In an exciting week at the fall auctions, the highest price paid for a work by Elizabeth Murray was set at Phillips only to be broken two days later in a separate sale at Sotheby’s.

On November 13, 2019, Phillips offered in its 20th Century & Contemporary Art Day Sale a work which was long believed lost. The publication accompanying Murray’s career retrospective at the Museum of Modern Art in 2005 illustrated 2. B. !, a unique work completed in October 1990, in an incorrect orientation and identified it as “lost or no longer extant.”
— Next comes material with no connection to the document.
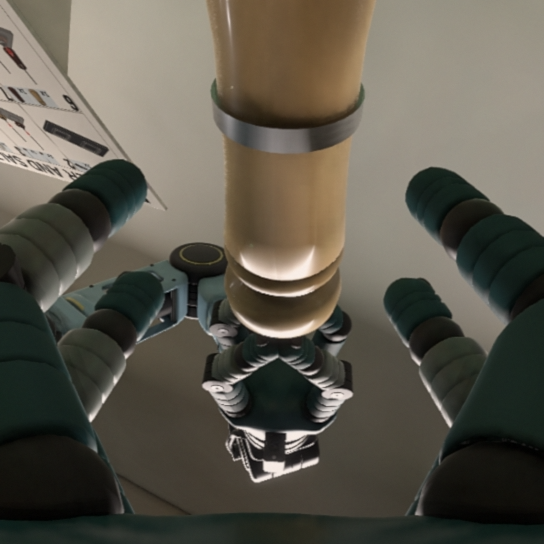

The pre-auction estimate for the work was $40,000-60,000. Bidding for the work opened at $40,000 and quickly soared to above $100,000. The final price paid was $200,000, setting the all-time highest price paid for a work by Elizabeth Murray at auction. Prior to this sale the highest price paid was $132,000 in 2007 at Sotheby’s for Murray’s seven-part painting titled Long Arm (1982).
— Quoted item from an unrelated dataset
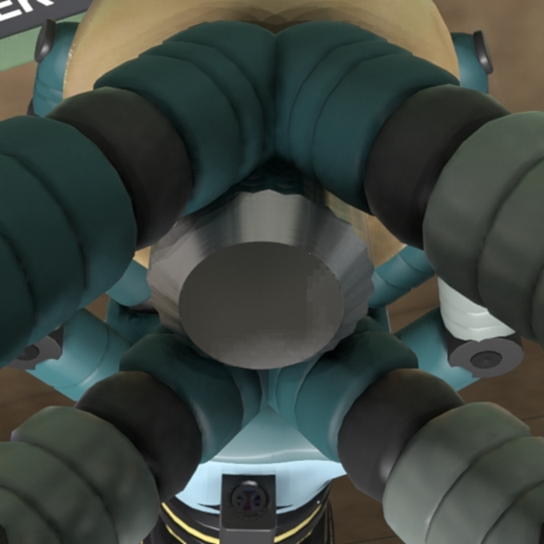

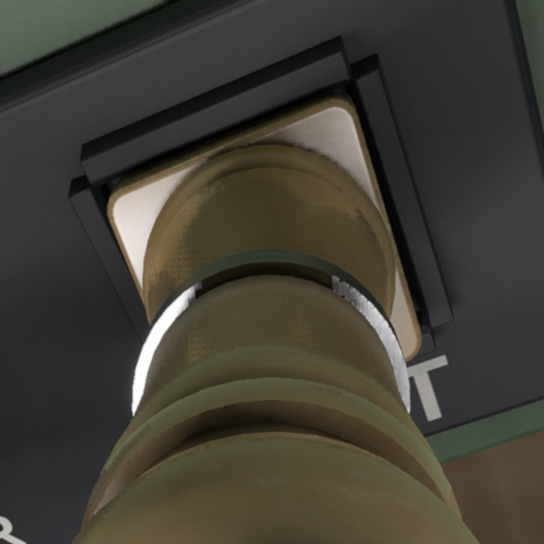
Two days later, Little Fingers (2001) was offered at Sotheby’s Contemporary Day Sale on November 15, 2019. Pre-auction estimate for the work was $60,000-80,000. Bidding was aggressive and the painting quickly soared well beyond its early estimate. As the price neared $200,000, bidding seemed to slow slightly only to take off clearing $300,000. The final price paid was $437,500, breaking the previous day’s sale record and establishing a new highest price mark for the artist.

These results indicate clear market confidence in work of Elizabeth Murray. As predicted by Kenny Schachter earlier this year in Artnet News following a rocking sale of a paintings by Jennifer Bartlett and Elizabeth Murray at Sotheby’s: “Get out and get yourself a Bartlett and/or Murray […] they are both great and certain to reach higher heights.”